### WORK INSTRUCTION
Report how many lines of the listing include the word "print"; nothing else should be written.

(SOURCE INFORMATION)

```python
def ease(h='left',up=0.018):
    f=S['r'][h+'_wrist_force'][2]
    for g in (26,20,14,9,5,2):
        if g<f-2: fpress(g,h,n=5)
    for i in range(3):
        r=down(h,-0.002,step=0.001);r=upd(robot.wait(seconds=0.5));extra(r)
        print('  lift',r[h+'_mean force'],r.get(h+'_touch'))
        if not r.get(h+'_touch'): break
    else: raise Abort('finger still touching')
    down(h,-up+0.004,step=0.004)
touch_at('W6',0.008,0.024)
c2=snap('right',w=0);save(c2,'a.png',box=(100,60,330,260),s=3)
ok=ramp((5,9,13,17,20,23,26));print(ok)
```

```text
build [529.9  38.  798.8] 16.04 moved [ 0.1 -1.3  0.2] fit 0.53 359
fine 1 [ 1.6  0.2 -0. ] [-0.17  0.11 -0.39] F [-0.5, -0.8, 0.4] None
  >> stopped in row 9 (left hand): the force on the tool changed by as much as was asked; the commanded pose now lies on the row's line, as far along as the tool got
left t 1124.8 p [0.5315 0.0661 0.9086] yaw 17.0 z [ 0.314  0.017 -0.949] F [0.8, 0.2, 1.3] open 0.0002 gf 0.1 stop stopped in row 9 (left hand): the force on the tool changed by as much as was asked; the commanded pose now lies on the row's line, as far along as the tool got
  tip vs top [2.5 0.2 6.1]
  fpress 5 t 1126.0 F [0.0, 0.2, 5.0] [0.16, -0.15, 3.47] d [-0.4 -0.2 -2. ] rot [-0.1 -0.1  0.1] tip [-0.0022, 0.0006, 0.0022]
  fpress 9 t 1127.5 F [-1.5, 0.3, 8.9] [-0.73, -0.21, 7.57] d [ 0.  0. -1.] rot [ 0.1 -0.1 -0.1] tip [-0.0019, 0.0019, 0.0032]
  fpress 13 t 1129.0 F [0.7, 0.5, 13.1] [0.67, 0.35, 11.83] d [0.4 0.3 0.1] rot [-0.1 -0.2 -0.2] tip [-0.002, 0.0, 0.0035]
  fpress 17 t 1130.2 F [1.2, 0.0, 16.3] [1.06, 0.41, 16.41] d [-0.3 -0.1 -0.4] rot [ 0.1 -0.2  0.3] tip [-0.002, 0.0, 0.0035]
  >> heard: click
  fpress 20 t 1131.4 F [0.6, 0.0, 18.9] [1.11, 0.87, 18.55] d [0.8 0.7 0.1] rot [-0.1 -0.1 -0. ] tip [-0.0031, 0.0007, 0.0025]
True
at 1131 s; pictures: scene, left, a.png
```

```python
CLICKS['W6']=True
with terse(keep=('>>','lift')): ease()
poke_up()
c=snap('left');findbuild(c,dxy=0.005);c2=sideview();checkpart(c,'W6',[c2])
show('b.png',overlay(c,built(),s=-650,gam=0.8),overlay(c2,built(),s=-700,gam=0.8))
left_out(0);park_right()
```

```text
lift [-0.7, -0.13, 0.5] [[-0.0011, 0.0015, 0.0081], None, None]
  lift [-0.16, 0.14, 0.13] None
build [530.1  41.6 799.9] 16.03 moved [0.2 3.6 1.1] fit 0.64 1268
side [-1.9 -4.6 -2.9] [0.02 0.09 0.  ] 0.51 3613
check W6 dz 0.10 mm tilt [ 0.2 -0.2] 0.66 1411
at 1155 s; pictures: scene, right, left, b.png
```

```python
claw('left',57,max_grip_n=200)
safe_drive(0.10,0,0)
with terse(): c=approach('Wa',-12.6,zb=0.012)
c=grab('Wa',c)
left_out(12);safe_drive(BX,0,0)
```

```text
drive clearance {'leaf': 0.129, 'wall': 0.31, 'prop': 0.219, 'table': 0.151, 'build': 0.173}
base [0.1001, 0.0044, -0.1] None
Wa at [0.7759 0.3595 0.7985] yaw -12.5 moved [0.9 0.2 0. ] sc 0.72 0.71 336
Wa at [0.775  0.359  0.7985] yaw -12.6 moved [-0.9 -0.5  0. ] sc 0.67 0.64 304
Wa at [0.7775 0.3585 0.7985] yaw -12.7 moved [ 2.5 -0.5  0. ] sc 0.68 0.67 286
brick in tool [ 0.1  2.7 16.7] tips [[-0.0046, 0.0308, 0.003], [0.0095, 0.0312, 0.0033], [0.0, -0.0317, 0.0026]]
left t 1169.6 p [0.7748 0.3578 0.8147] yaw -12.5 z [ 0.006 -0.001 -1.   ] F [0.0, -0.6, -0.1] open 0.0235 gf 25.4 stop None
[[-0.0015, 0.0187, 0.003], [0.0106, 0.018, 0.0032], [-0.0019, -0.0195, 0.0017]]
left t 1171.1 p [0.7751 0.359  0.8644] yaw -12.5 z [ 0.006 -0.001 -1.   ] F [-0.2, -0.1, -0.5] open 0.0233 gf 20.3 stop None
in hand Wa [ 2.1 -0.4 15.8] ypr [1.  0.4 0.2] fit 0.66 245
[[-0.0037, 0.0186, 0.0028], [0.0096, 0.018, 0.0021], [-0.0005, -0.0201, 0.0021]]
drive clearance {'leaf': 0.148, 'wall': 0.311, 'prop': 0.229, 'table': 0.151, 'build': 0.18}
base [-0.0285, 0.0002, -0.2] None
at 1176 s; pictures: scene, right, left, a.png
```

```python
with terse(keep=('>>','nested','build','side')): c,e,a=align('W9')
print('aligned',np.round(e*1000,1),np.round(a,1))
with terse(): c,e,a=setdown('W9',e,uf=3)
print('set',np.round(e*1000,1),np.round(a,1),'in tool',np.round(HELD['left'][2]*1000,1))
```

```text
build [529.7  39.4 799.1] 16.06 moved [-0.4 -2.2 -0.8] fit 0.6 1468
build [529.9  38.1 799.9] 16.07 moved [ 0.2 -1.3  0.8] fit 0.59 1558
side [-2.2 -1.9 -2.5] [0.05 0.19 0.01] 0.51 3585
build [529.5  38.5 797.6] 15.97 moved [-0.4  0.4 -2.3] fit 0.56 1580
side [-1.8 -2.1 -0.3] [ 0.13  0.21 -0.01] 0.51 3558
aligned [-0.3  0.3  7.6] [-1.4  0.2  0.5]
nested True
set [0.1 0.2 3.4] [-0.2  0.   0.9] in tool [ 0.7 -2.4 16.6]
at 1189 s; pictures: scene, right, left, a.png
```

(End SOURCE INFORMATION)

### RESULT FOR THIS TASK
4